El pánico destelló en los ojos de la mujer.

—¡No! ¡Por el amor de Dios, no digas una palabra, doctor! Me mataría.

—Realmente le tienes miedo, ¿verdad?

—¿Tu no?

—No —dijo Lawler con sorpresa—. ¿Por qué iba a tenérselo?

—Bueno, quizá tú no se lo tengas. Pero tú eres tú. Supongo que tuve mala suerte. Estaba haciendo algo que a él no le gustó, se enteró de ello y se lo tomó mucho peor de lo que yo jamás hubiera imaginado. Eso me ha enseñado una o dos cosas. Nid es un hombre salvaje. Anoche pensé que iba a asesinarme.

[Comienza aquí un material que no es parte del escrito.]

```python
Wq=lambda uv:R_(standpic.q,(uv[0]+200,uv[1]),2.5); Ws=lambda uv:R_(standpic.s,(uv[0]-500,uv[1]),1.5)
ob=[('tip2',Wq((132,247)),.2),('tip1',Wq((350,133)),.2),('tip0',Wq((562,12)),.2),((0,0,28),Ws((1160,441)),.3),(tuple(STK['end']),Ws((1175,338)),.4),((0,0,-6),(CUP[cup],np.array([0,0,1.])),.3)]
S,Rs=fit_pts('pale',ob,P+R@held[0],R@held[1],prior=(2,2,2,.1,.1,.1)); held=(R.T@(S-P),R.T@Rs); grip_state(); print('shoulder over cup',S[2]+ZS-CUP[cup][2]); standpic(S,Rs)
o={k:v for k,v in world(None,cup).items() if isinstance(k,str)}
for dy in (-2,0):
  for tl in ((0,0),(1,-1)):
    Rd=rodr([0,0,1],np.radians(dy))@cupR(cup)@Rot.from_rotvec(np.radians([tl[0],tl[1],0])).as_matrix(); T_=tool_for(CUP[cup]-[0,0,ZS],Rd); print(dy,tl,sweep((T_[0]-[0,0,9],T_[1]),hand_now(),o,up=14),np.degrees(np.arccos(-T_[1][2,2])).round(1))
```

—Llámame la próxima vez; golpea la pared del camarote.

—No habrá una próxima vez. A partir de ahora seré buena. Estoy decidida.

—¿Tanto miedo le tienes?

—Lo amo, doctor. ¿Puedes creerlo? Amo a ese bruto hijo de puta. Si él no quiere que folle a nadie más, no lo haré. Él es importante para mí.

—A pesar de que te golpea.

—Eso me indica cuan importante soy yo para él.

—No puedes decir eso en serio, Lis.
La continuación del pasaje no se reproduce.